22 luglio – 15 ottobre 1919. Con le premesse di cui sopra, inizia l’estate in montagna di Elizabeth. Lasciandosi alle spalle un’Inghilterra ancora ferita dagli orrori della Grande Guerra, giunge sui monti della Svizzera di lingua francese. Ad accoglierla trova il suo chalet che si affaccia sulla vallata, i coniugi Antoine (i due tuttofare che hanno custodito l'abitazione in sua assenza) e lunghe distese di prati verdeggianti ricchi di fiori. Nient’altro, nessun’altra anima viva che possa farle compagnia in questo periodo di villeggiatura.
Del resto Elizabeth è ritornata nella casa che non visitava da cinque lunghi anni non per riportare in auge i lustri dei primi anni del Novecento, durante i quali le feste organizzate nello chalet e le sessioni di sci di fondo erano famose nella sua cerchia di amici. Il suo viaggio in Svizzera è stato compiuto per un solo motivo:
Voglio dimenticare. Non voglio dover ricordare. È la mia unica possibilità di salvezza, la mia unica speranza di fuga. Dimenticare, dimenticare finché non riavrò indietro la mia anima sana e salva, finalmente mia e non più semidistrutta.
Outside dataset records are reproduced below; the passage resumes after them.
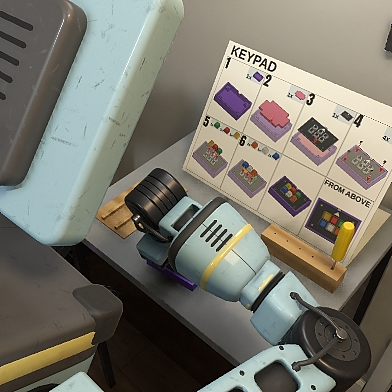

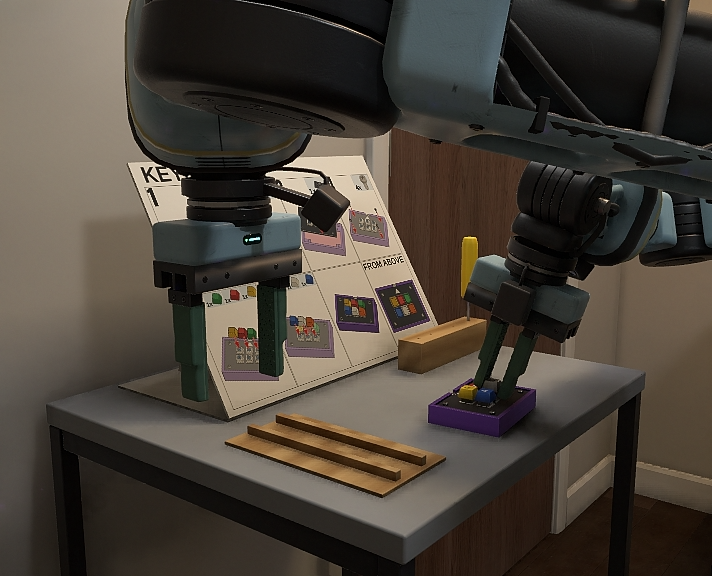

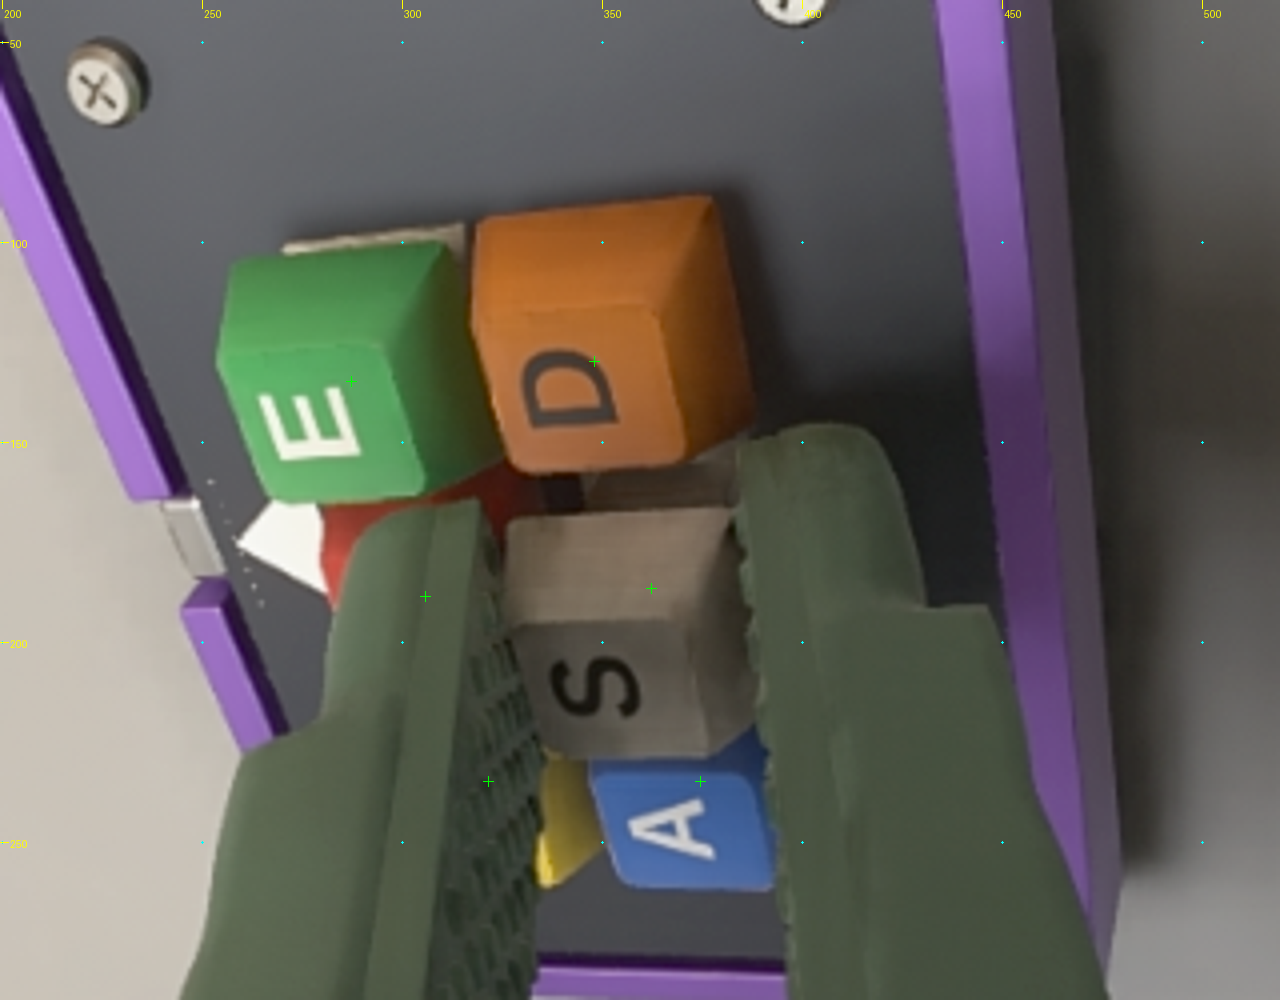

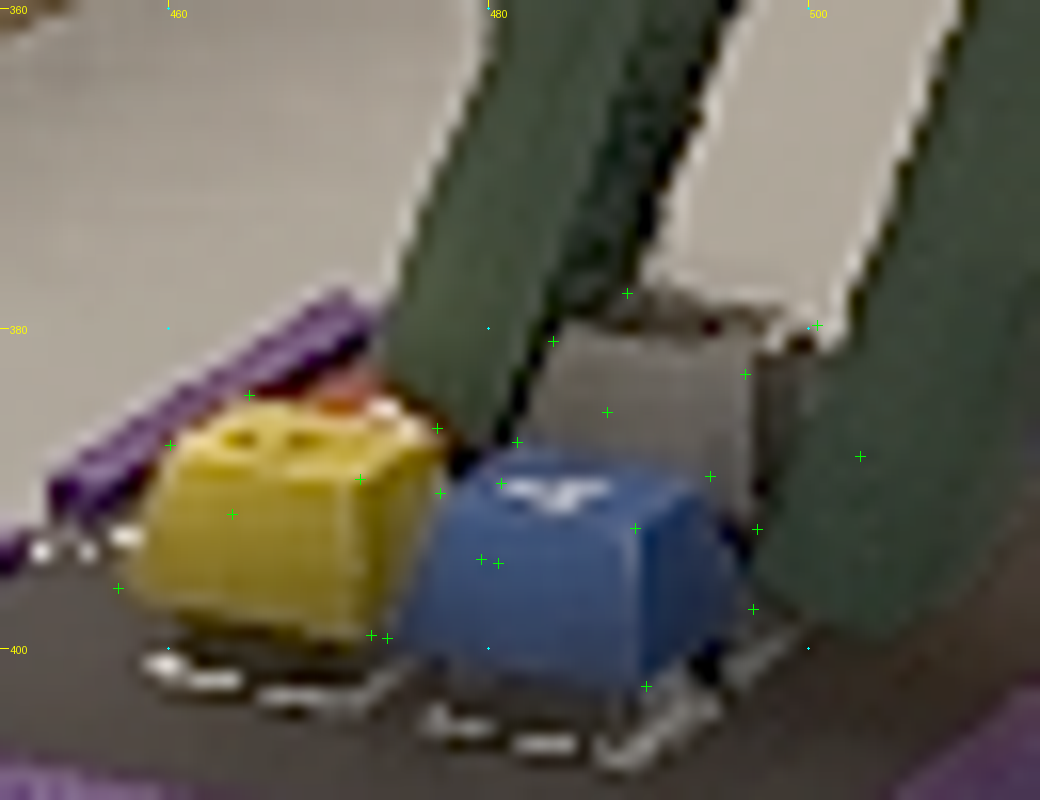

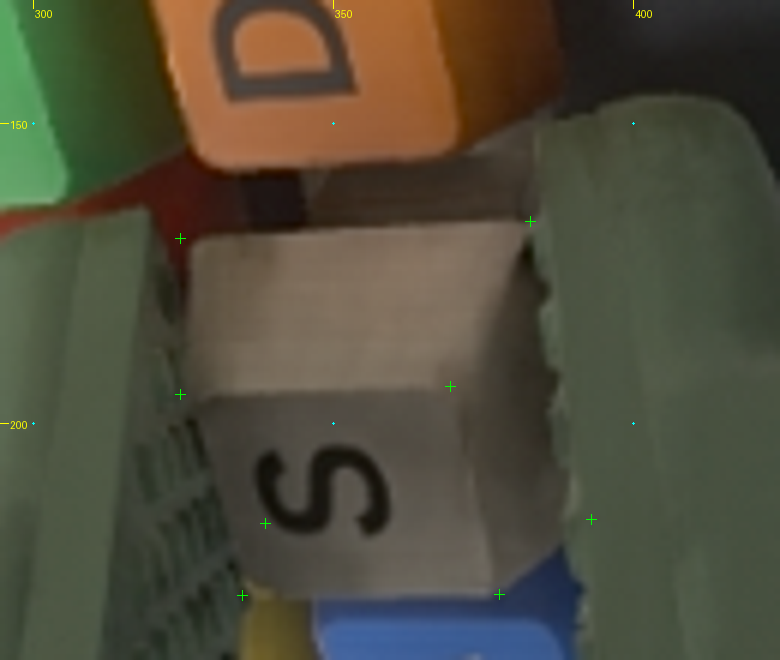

In Un’estate in montagna Elizabeth Von Arnim torna alla scrittura di un diario, dopo Il giardino di Elizabeth. Stesso nome per la protagonista (che, ancora una volta, insinua il dubbio della veste autobiografica di molti passaggi), ma diverso intento nell’esigenza della scrittura del diario. Questa Elizabeth, infatti, non affida al suo amico di penna i resoconti delle sue giornate per puro diletto cronachistico, ma lo fa per una ragione psicologica più profonda:
Scrivere mi è di conforto. Per qualche strana ragione, scrivere fa sentire meno soli. Eppure doversi guardare allo specchio per avere compagnia non significa forse aver toccato il fondo della solitudine?
Che la Von Arnim abbia questa volta impostato un libro più malinconico e triste rispetto ai testi frizzanti a cui ci ha abituato? Nella prima metà del libro, in effetti, sembra così e nelle giornate sempre uguali della donna sono i suoi tristi pensieri a dominare le pagine, in un circolo vizioso di rimpianti e ricordi che non accenna a diminuire col passare del tempo. Non viene mai detto chiaramente, ma dietro l’ombra della vita di Elizabeth si celano sicuramente i lutti causati dal recente conflitto, che ha modificato per sempre le sorti dell’umanità.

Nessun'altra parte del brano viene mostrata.